Times are changing for the banking paradise that served as a safe haven for private clients throughout its history. While international and domestic firms compete for recognition, an upcoming important tax reform and a dynamic M&A market are changing the landscape.
Known for its prosperous and modern market economy with a low rate of unemployment and a per capita GDP among the highest in the world, one would be surprised to learn that change is in the air for Switzerland’s financial paradise. Recognition of its banks and international clientele has made Switzerland an attractive location for international law firms seeking to counsel international corporations. With major legal hubs in Zurich and Geneva, firms have split between these two cities, as each city is specialized in different sectors. Zurich is home to the principal stock exchange and the leading banks as well as capital market lawyers. While Geneva, the country’s second-largest city, is known for international organizations and the large presence of international arbitration lawyers. Combined with a desire to establish and grow in Switzerland, international law firms continue to compete against well-established domestic firms like Lenz & Staehelin, Homburger and Bär & Karrer.
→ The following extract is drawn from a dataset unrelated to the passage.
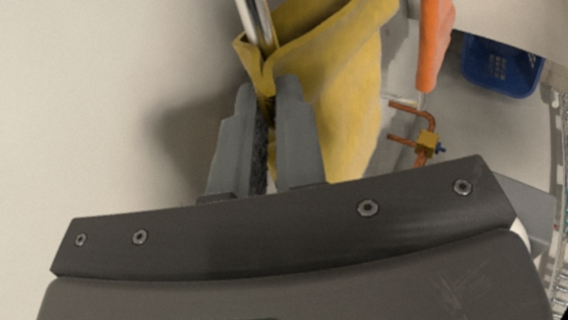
Added to this, as international pressure builds to disclose information about the accounts of private clients, changes related to tax transparency will affect the inflow of assets, in turn affecting lawyers and the longstanding relationships they have with Swiss banks.
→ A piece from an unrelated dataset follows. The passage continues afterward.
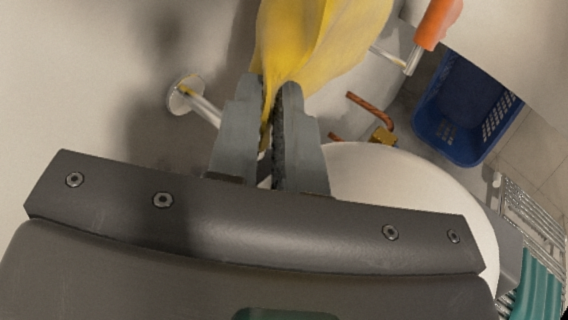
THE END OF BANKING SECRECY
For a country like Switzerland, which is known to be one of the most developed banking centers around the world, the end of banking secrecy will be a step into the unknown. In 2013 the Swiss parliament approved a law known as FATCA, which requires Swiss banks to cooperate with the United States tax authorities, while this year the EU signed a deal with Switzerland signifying that from the year 2018 no EU resident will be allowed to hide undeclared income. As a result, this transparency has increased the workflow of litigation and tax lawyers, with increased advice to law firms coming from auditors and forensic accountants.
Already, banks have experienced challenges with a rising rate of outflow activity on assets and low return on equity. Some Swiss bank account holders are choosing to either repatriate or move their assets elsewhere. According to a study conducted by KPMG and the University of St. Gallen in 2013, 59 out of the 94 banks analyzed reported that they either stabilized their poor performance levels or they continued to decline. In terms of international market volume (IMV), Hong Kong ranked highest with an increase of 47% from the period 2012-2014 while Switzerland increased only by 2% of their IMV (source: Deloitte Wealth Management Ranking of 2015). Banking lawyers were long forecasting that the decline in the performance of Swiss banks would compel a number of them to change their business strategies, and increase their M&A activity via ‘asset deals’ but the recent Brexit might reshuffle the cards.
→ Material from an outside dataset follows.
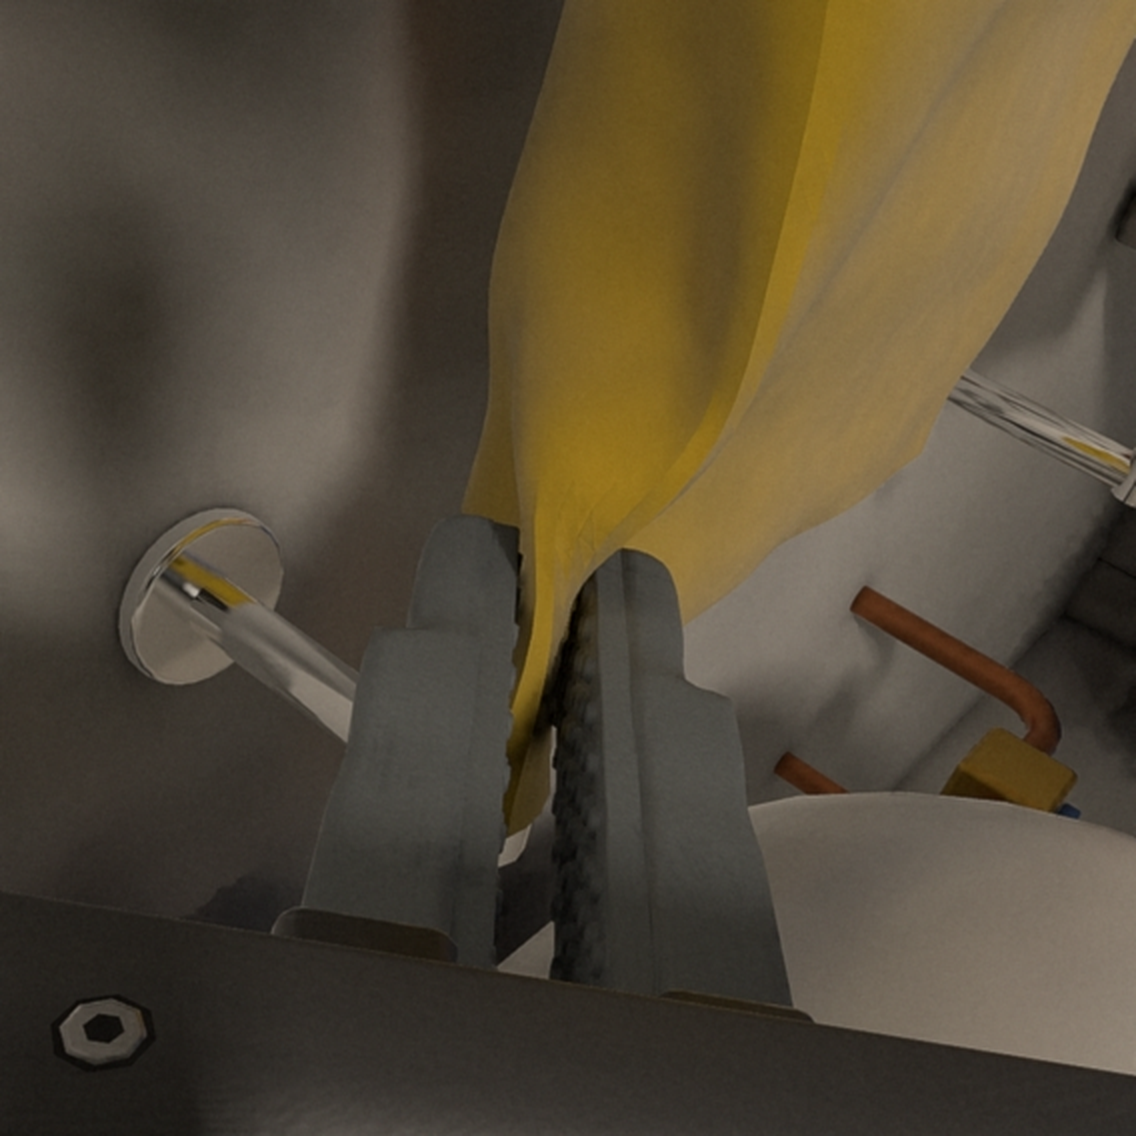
INTERNATIONAL FIRMS & LOCAL MERGERS
Beginning in the 1980s, many international firms began to establish themselves in Switzerland. Today, the main areas of practice for the firms are arbitration, international trade and private-client business, investment management and tax. However, the very specialized international firms tend to become general practitioners after a few years on the market and this is especially true for Geneva.
2016 witnessed the arrival of Anglo-Saxon law firms, both in Geneva and Zurich, with Curtis Mallet-Prevost, Curt & Mosle and Quinn Emanuel, respectively.
Nevertheless, the experience of international firms in Switzerland has sometimes been difficult as it is the Swiss firms that influence how they operate and grow. Consequently after 22 years Winston & Strawn closed their office in Geneva in September 2015. Although Swiss firms do work closely with a number of British, American and German firms, it is difficult for an international firm to grow bigger than its local counterparts. Daniel Daeniker, Managing Partner of Homburger added that “in addition to receiving continuous training to broaden their expertise, Swiss lawyers also have the advantage of being fluent in several languages.”
Local law firms in Switzerland, however, are increasingly feeling competition from international firms as they advise their clients to avoid legal counsel from Swiss firms for cross-border transactions. Claiming Swiss firms tend to have little presence in the international market, they recommend that contracts be governed by British or American law firms instead. Unsurprisingly, local law firms have responded to this situation: there have been quite a few mergers recently, notably between firms in French and German speaking Switzerland. The most emblematic examples being the merger of Kellerhals and Carrard in 2015, as well as the arrival of Walder Wyss in Geneva, which resulted in the realignment of part of the Froriep teams. Today, local law firms are aware they need to team up to fight the ever increasing competition from international firms.
Another reaction by Swiss law firms is to have extra specialization, with the opening of new boutique firms, such as Akikol Béguin or Oberson Abels.
Last but not least, some local law firms are also rethinking their geographic coverage and expanding internationally, such as the recent arrival of Python in Tehran, “the first Swiss law firm to ever cover this market,” as Pierre-Yves Gunter, Managing Partner of Python puts it. In other words, in this new landscape, local law firms are faced with an important positioning choice to make without further delay.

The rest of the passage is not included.